Mmmmm . . . . Blackberrys!
Blood: People who use their cell phones as intended
Crip: People who use their cell phones like a CB radio made for a valley girl
The use of almost any object as originally intended eventually becomes uncool. Belts have been worn with the buckles facing sideways, hats have been worn every way possible, jeans have been backwards, and now holding a cell phone to the side of your head makes you a huge d-bag, apparently. So now we hold it out in front of our face using the speakerphone from 11 inches away…

I guess this new style of communication, something I’m referring to as the “conference call with the world”, isn’t entirely new. I’ve seen people doing it in varying degrees for over a year now and I think I have figured out the origins: Nextel. Yes, the only telephone service in the world where people willingly paid by the minute to walkie-talkie 5 word conversations, 4 or more of which are “yep”, “roger”, and “got it”.
Examples:
- BLEEP “Wood?”, BLEEP “got it”, BLEEP “yep?”, BLEEP “roger”
- BLEEP “Roger…”, BLEEP “yep?”, BLEEP “got it?”, BLEEP “yep.”
This made sense because these guys were usually looking at plans, driving forklifts, beating up their girlfriends, or something else that required both hands.
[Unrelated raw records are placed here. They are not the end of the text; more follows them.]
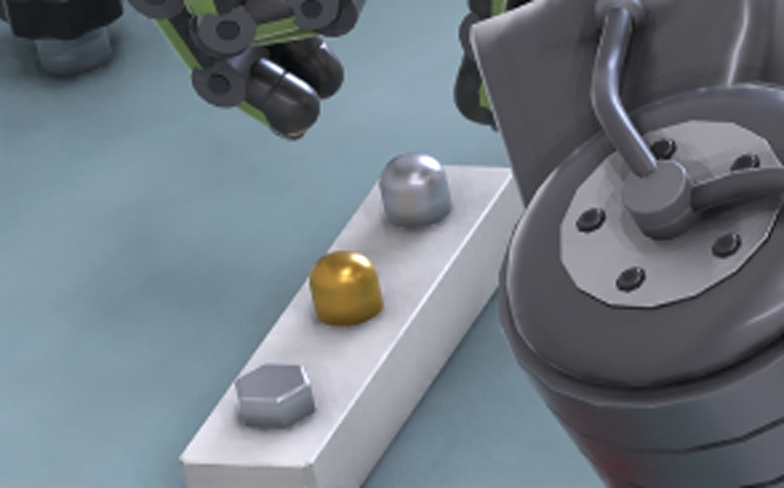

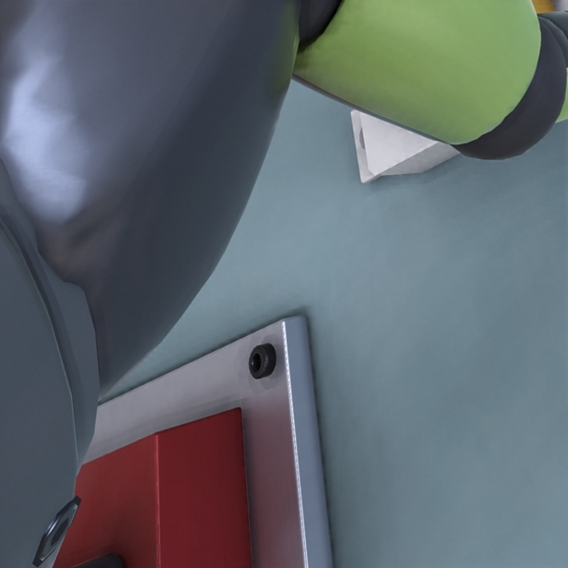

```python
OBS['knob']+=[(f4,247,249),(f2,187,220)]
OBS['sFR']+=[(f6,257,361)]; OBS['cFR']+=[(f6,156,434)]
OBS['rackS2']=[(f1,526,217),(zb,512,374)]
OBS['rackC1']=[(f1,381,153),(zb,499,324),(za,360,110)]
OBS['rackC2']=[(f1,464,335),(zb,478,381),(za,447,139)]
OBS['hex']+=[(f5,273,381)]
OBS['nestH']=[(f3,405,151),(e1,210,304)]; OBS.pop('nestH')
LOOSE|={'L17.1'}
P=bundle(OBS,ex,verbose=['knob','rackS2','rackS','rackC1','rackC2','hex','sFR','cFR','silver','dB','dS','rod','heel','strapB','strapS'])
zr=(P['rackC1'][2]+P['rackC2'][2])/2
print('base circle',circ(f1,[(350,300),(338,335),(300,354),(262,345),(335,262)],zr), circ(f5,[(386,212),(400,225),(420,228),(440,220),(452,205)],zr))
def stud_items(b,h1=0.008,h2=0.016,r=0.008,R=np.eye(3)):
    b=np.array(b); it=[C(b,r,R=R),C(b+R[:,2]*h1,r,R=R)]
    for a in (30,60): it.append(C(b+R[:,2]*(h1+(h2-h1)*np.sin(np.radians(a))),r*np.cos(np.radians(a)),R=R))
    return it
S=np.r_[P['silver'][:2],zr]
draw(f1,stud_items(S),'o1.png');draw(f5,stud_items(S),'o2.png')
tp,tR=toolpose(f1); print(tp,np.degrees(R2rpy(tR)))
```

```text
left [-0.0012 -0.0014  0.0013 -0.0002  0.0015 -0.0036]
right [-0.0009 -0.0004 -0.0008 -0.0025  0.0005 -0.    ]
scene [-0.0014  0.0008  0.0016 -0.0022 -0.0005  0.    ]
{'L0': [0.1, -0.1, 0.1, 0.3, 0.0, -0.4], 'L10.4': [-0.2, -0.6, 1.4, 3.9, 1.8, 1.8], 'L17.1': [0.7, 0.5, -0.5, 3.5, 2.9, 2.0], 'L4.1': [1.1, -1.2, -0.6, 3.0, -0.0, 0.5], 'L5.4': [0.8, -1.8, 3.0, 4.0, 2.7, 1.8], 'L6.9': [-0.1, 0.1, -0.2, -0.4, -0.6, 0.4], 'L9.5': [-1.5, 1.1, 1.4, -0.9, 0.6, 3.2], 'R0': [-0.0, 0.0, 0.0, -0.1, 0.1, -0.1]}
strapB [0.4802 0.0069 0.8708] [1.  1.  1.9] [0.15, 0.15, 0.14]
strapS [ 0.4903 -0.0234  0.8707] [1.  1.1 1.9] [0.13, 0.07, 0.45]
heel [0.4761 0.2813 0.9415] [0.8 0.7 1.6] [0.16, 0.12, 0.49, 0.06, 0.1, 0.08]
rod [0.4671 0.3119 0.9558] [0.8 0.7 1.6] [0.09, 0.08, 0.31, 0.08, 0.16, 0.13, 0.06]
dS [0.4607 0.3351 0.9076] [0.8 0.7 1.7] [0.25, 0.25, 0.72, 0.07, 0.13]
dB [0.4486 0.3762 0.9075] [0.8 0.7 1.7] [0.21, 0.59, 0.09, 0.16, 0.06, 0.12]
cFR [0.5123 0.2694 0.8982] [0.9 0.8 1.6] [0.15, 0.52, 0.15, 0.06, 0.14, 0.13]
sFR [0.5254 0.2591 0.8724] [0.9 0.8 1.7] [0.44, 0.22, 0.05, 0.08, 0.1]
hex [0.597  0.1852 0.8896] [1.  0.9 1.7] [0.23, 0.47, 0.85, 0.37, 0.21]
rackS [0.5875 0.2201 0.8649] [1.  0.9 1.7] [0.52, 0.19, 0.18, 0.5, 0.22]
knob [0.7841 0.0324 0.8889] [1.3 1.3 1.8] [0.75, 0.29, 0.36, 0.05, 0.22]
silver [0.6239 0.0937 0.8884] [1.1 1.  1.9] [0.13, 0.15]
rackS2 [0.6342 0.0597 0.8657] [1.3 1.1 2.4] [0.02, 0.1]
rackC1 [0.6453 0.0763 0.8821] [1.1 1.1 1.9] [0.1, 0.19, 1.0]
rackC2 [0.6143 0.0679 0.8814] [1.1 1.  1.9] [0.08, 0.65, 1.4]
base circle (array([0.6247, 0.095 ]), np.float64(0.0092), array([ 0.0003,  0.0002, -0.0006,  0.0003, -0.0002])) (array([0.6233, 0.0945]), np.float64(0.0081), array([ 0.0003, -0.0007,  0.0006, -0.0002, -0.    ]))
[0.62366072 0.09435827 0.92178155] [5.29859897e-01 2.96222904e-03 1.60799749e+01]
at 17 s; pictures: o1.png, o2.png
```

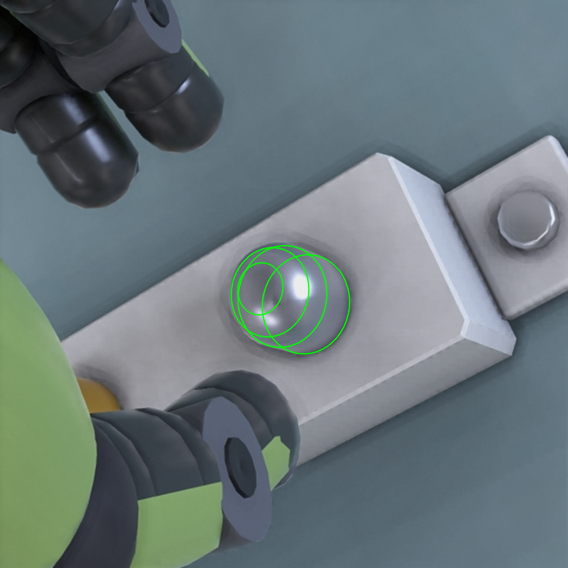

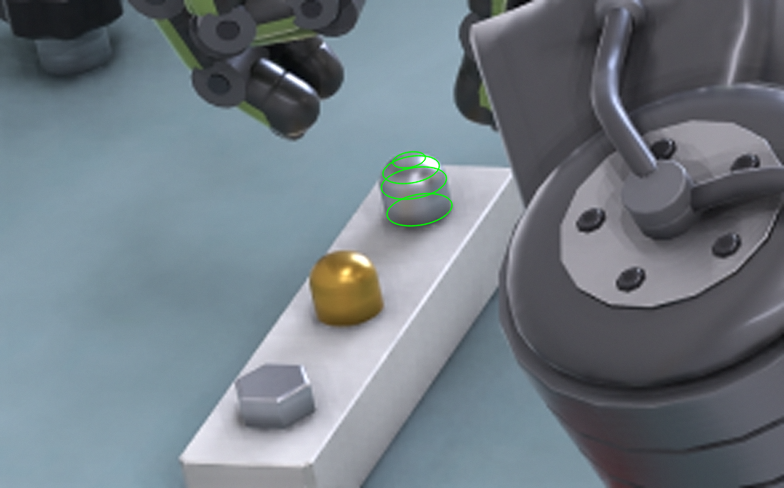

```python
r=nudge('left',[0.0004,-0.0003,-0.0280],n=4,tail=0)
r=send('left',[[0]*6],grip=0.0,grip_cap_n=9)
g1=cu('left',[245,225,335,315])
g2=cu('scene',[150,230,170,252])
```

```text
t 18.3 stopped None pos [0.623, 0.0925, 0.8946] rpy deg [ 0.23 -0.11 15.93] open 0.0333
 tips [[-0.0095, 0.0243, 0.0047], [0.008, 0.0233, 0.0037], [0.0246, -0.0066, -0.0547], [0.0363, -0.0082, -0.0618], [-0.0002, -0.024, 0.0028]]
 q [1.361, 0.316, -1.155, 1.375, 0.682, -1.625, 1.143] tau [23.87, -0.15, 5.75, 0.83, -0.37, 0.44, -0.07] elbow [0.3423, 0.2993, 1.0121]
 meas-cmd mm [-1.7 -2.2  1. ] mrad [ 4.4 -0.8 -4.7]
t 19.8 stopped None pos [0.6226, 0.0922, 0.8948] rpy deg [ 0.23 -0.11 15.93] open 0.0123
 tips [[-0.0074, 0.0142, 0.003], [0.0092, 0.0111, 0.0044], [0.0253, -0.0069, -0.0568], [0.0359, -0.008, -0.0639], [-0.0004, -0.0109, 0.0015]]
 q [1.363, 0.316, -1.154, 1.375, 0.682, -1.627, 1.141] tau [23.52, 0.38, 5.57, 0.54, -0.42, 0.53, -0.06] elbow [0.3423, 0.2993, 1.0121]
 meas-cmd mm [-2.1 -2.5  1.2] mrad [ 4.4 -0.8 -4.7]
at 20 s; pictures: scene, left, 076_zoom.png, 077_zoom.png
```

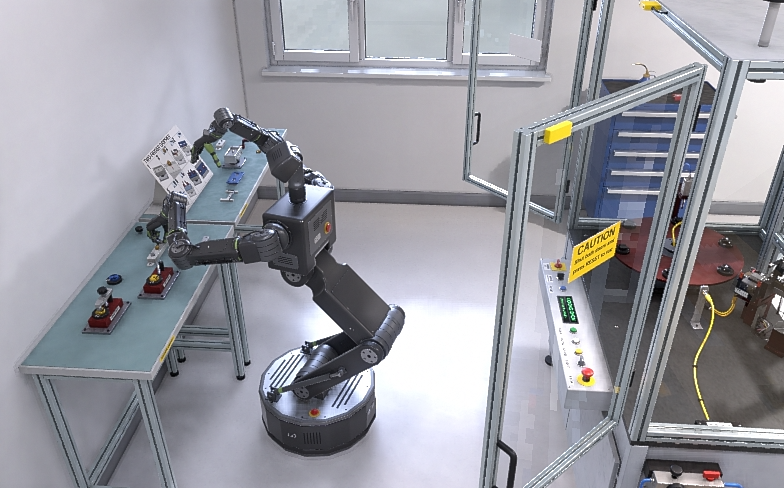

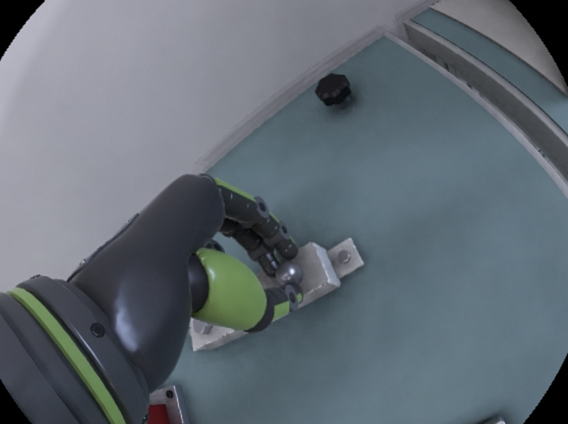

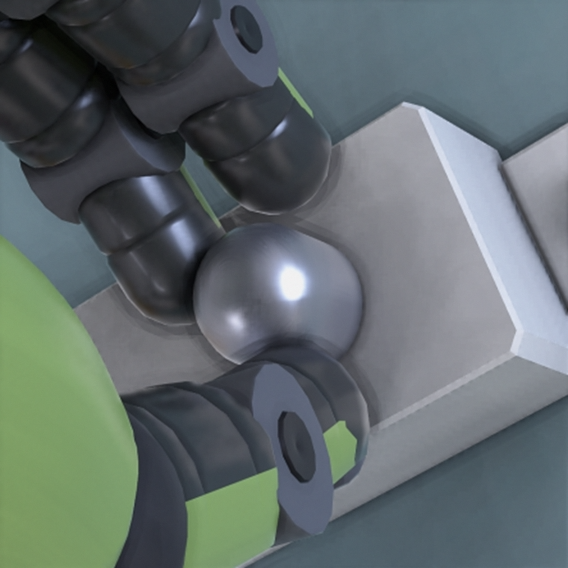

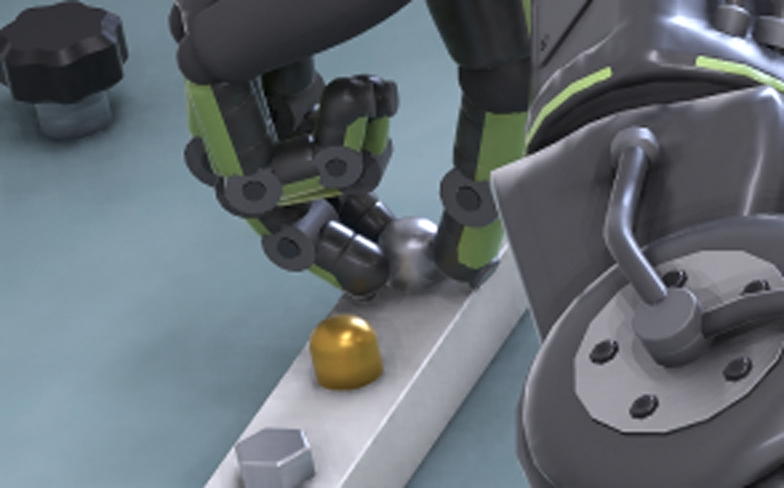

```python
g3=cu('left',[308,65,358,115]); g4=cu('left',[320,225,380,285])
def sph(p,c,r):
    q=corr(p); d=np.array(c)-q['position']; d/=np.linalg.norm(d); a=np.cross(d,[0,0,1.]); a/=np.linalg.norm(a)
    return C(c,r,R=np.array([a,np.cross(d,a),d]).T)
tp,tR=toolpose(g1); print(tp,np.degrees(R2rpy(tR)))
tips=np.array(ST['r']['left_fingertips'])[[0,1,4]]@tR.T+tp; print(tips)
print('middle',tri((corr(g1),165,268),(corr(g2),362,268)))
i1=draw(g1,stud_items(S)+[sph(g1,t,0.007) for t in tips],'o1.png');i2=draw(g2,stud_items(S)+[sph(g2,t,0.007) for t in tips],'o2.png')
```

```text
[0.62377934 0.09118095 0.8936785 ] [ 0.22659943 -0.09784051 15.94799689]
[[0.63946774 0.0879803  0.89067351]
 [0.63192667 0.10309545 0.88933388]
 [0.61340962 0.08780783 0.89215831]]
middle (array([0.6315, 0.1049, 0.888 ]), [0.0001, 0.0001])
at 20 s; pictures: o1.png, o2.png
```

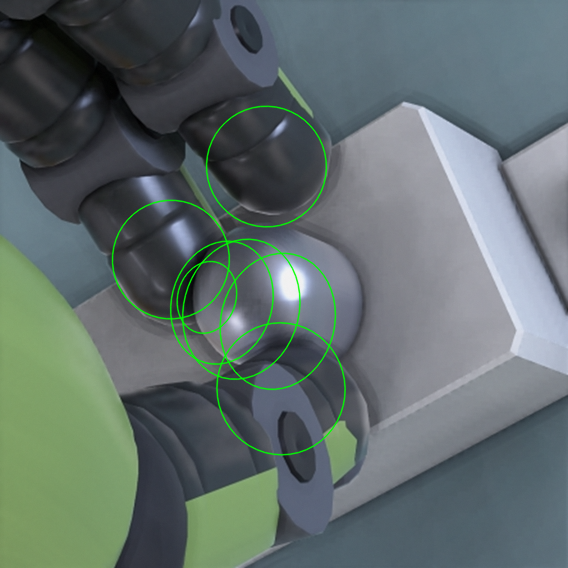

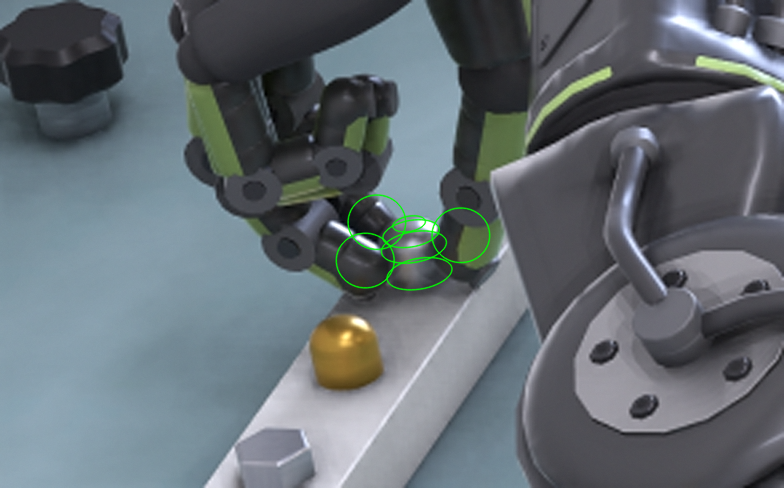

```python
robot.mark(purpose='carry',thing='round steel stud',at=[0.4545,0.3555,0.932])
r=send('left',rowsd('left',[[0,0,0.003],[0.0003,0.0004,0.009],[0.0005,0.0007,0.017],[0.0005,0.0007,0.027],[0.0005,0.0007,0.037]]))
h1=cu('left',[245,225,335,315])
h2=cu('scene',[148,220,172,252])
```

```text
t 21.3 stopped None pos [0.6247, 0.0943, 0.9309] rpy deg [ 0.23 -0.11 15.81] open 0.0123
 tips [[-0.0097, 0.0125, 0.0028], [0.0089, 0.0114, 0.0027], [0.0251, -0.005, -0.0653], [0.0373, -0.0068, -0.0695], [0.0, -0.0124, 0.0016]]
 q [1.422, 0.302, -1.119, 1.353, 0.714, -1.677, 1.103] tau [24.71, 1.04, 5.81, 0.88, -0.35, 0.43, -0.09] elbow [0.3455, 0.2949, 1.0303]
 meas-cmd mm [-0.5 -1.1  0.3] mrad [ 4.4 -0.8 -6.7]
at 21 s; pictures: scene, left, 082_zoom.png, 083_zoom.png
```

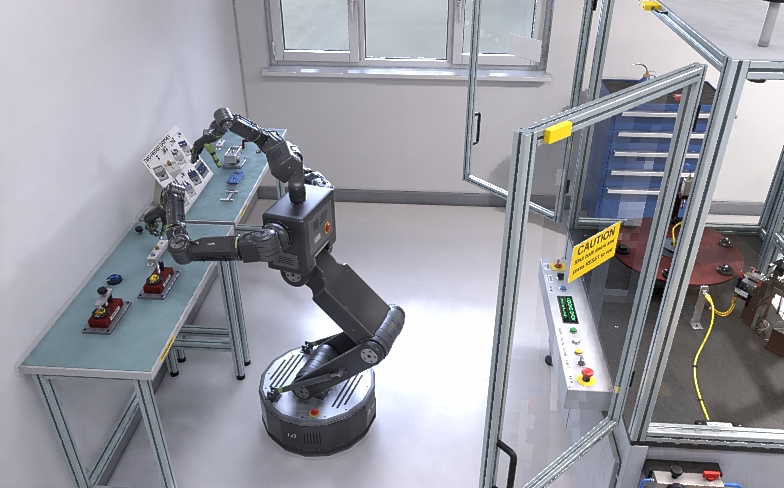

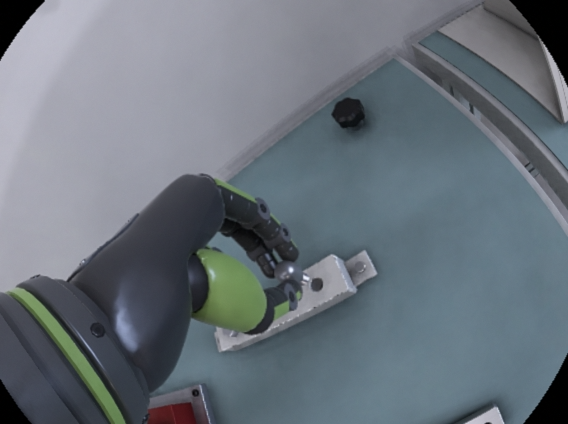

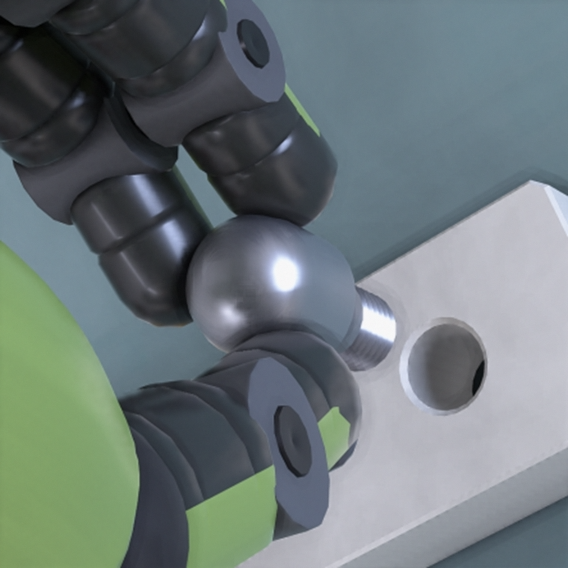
The construction business isn’t usually a trendsetter, but somehow this thing stuck, and it stuck big.
I think the first sighting off the job was also somewhat utilitarian: the effort seemed to be to keep the phone away from both the new nail polish (come to think of it, they were probably just new nails: 3 inches long with gold gemstones glued on: classy) and the new hair which looked like it has just gotten a new coat of polyurethane. In this case, I took the side of the offender: those extensions would inevitably have to come out if the phone made contact with the hair, never to be separated again. It was, therefore, a reasonable behavior, given the circumstances.
Gradually, this post-beautification ritual became more of a normal sight, perhaps driven by the confidence-building moments where rappers would call stockbrokers to get their balances announced to fellow Bloomingdale’s shoppers in close proximity to the baby seal skin boot section. Once the rappers got going, the 13 year old white girls weren’t far behind.
But I do have to say that I’m not totally against this idea. I am against it from the standpoint that it makes people look like morons who eat their Blackberrys like moon pies (and the effect it has on driving habits), but the priceless moments where these puck callers have emergency “abort behavior” moments as embarrassing news comes over the phone is hysterical enough for me to endorse the whole thing. Moments like these make the mall that much more entertaining. If you catch a particularly good moment, the sight of the phone crashing into a user’s head or flying into opposing foot traffic makes it all worth while.
So today, I’m gluing my laptop to the outside of my carrying bag and driving to work with my windshield wipers on. You can never say you’re a trendsetter if you don’t try.